Returning to the disease-detecting AI example, suppose one is doing United States Agency for International Development aid work, and the chief concern is treating disease and there is no cost to treating a healthy patient. In this case, one might prioritize minimizing false negatives so one can ensure that those with the disease get treatment. Also, one might measure quality using recall, a metric that states the percentage of the model’s negative results that are true negatives. This metric would allow one to see the likelihood of a false negative, and if that probability is low, the model is effective for our purposes.
Now imagine the reverse: suppose one is an official at the Centers for Disease Control and Prevention, and the chief concern is correctly analyzing disease transmission. In this scenario, perhaps one would want to minimize false positives by measuring with precision, a metric that evaluates how many positive results of the system are indeed positives. If precision is high, then one can be certain that one is correctly identifying positive results and can better track transmission.
If one finds both false positives and false negatives undesirable, perhaps one wants a model that minimizes both. In this case, one would try to maximize the F1 score, which assesses how well the model minimizes both false negatives and false positives.

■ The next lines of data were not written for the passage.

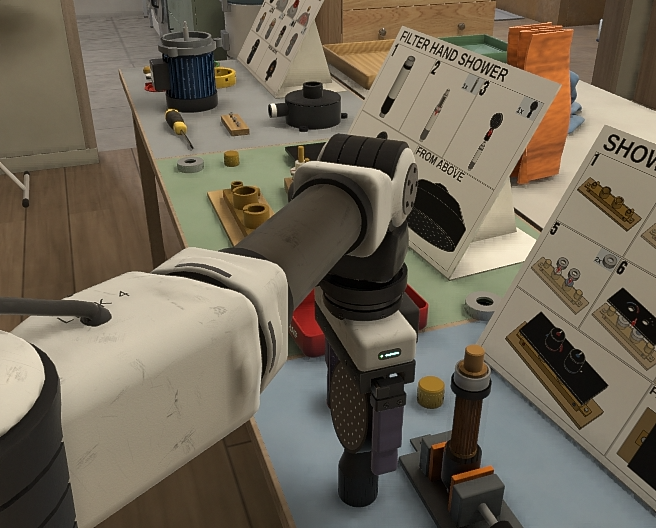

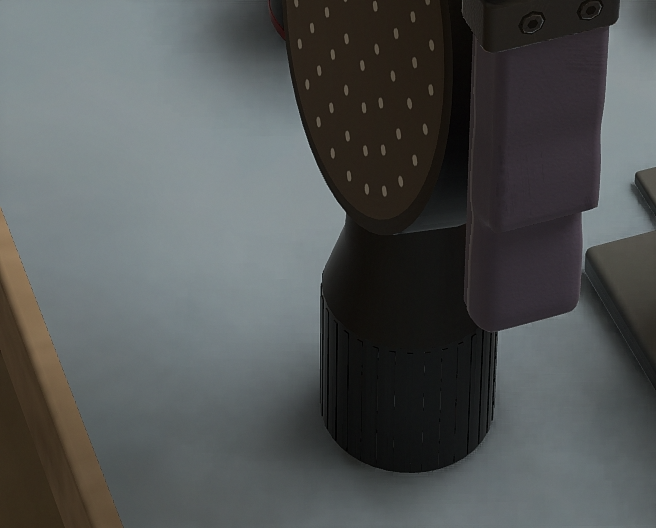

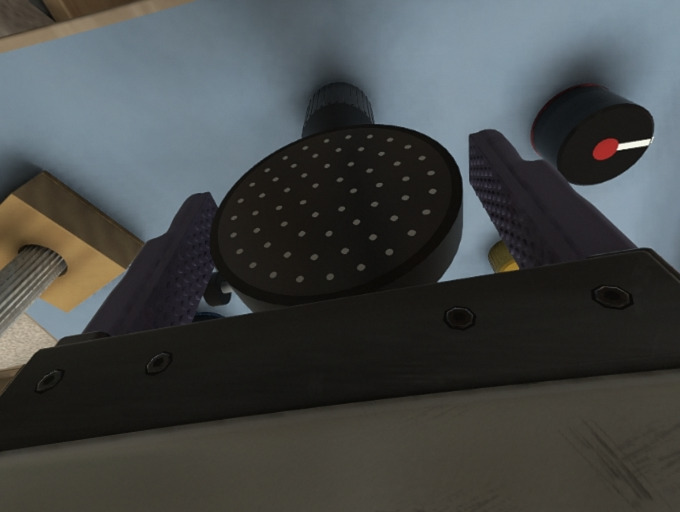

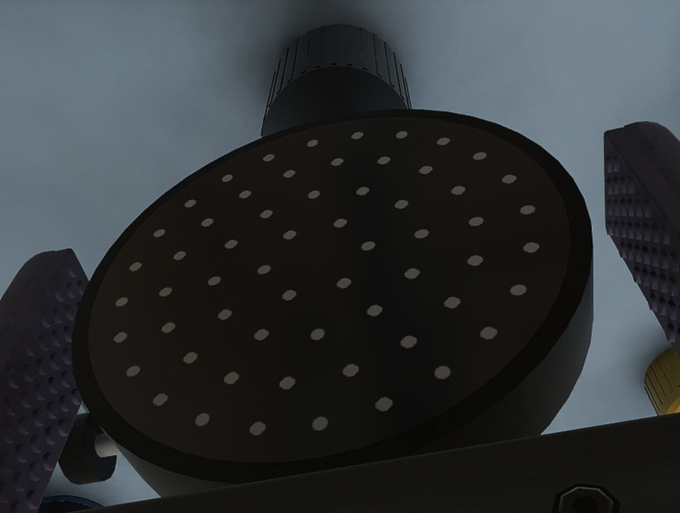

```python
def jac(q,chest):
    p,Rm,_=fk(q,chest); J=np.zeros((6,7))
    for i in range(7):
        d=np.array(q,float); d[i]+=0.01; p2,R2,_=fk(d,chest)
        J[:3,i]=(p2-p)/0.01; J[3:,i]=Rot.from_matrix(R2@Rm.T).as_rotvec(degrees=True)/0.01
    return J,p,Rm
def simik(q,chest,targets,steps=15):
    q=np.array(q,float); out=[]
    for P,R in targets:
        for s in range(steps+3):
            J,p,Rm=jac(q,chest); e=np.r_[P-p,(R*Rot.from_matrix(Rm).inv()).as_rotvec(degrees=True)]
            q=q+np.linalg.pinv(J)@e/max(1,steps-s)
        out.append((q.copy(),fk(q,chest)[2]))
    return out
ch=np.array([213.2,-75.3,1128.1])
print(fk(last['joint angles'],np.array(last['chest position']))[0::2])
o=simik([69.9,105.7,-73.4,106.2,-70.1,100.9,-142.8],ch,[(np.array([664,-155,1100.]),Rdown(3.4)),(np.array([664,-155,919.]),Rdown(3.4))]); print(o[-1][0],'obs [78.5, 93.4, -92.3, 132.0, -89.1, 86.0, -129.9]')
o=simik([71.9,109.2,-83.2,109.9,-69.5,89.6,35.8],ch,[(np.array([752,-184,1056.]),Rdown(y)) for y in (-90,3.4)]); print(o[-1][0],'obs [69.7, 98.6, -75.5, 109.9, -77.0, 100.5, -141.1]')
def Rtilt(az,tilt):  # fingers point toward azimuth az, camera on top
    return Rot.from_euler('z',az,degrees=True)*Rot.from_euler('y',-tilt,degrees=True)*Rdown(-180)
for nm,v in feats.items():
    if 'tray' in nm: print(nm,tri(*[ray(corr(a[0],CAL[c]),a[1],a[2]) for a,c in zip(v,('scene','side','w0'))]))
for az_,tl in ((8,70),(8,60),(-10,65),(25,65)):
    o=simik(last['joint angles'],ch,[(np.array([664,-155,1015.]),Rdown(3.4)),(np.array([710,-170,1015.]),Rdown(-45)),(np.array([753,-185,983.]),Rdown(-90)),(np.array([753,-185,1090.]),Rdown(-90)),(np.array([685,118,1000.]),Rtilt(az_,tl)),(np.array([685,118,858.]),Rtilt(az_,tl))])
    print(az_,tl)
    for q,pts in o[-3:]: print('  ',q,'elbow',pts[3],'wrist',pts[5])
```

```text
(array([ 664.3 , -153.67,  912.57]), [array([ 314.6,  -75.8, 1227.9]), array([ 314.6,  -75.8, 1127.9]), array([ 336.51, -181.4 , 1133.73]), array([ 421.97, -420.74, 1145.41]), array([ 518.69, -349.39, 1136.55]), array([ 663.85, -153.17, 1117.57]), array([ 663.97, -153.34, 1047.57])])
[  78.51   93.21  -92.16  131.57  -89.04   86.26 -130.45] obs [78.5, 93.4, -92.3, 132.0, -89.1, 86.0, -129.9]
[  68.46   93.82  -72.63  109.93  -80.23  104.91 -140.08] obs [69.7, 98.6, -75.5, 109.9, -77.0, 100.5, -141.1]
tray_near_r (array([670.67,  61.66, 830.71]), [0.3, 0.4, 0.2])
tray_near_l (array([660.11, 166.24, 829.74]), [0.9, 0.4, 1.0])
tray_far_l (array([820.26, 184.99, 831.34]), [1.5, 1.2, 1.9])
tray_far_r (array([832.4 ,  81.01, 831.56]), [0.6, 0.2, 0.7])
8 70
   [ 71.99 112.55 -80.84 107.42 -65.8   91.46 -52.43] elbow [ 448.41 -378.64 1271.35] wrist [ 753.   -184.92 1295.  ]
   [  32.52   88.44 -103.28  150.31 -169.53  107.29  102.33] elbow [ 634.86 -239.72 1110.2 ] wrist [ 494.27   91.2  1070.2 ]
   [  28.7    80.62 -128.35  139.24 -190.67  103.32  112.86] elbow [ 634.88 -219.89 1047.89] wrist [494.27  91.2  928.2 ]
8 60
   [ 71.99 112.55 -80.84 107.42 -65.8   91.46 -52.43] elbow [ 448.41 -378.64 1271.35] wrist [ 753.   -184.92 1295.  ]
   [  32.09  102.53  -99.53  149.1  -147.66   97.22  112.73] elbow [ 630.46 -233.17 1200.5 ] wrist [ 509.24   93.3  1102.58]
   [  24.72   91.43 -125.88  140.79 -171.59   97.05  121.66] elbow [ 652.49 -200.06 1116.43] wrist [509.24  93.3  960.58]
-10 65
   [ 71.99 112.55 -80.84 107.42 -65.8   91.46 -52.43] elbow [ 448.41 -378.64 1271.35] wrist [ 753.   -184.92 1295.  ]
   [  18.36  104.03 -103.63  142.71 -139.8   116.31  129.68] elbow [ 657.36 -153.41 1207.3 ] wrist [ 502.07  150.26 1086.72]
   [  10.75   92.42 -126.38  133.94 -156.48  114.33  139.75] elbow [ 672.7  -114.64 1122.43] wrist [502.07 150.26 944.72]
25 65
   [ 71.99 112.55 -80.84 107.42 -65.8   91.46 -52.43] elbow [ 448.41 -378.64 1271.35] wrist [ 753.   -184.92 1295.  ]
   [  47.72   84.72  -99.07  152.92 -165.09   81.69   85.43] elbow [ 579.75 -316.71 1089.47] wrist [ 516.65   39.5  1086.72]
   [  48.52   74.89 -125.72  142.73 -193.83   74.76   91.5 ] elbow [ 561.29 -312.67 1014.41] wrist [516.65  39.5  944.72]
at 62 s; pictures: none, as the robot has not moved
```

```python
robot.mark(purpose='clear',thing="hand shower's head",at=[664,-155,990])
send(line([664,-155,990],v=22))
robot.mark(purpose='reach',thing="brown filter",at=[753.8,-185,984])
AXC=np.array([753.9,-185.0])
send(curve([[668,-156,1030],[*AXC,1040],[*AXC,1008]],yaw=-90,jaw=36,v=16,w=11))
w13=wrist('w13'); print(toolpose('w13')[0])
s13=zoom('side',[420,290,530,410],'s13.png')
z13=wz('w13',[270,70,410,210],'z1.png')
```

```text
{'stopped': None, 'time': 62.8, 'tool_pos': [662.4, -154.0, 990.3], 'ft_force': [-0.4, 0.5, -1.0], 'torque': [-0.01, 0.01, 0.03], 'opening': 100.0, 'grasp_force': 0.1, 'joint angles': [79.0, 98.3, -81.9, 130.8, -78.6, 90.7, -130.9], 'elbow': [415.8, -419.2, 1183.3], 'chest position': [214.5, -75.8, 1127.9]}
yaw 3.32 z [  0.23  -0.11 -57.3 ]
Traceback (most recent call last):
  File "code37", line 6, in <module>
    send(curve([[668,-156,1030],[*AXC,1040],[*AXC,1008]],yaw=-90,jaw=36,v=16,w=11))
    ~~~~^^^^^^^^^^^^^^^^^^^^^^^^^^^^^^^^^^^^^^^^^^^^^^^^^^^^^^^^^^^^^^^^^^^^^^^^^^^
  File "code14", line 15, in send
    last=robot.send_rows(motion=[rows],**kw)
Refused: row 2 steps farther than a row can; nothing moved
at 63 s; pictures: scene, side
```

These example metrics are widely used to assess AI that seeks to classify data, however, that is only one slice of evaluation and not necessarily ideal for all applications. Consider, for instance, how one might assess the quality of art generation software. Such a task is naturally fuzzy and, in many cases, might depend on the priorities or tastes of individuals; this is not something that can be easily captured in statistical metrics. A 2019 study found that for generative adversarial networks—an AI model that can serve as an AI art generator—there were at least 29 different evaluation metrics that could be used to assess the overall quality of these systems. AI evaluation metrics, like AI itself, are meaningless without application.
Although evaluation metrics can usefully describe an individual model’s effectiveness, they are not suited for comparing models or tracking progress toward certain goals. As such, AI researchers have adopted a variety of benchmarks, common datasets paired with evaluation metrics that can allow researchers to compare and track results of models and determine state-of-the-art performance on a specific goal or task. These benchmarks are often tailored to specific tasks. For instance, ImageNet is a popular benchmark for assessing image detection and classification.
Although useful for tracking improvements in AI systems and the state of the art, these benchmarks can be limited in their descriptive abilities. Researchers have noted that while benchmarks are often seen as describing general AI abilities, what they actually represent is more limited in scope, measuring only a system’s ability at the tightly constrained benchmarking task. The implication is that even if an AI system is able to accurately identify most images in ImageNet’s database, that action does not necessarily mean those abilities will translate to real-time, real-world image recognition. The complexity and noise of real-world analysis can be a far cry from the limited frame of benchmarking tests. Further, it has been noted that benchmarks often fail to test necessary characteristics, such as a model’s resistance to adversarial attacks, bias, and causal reasoning.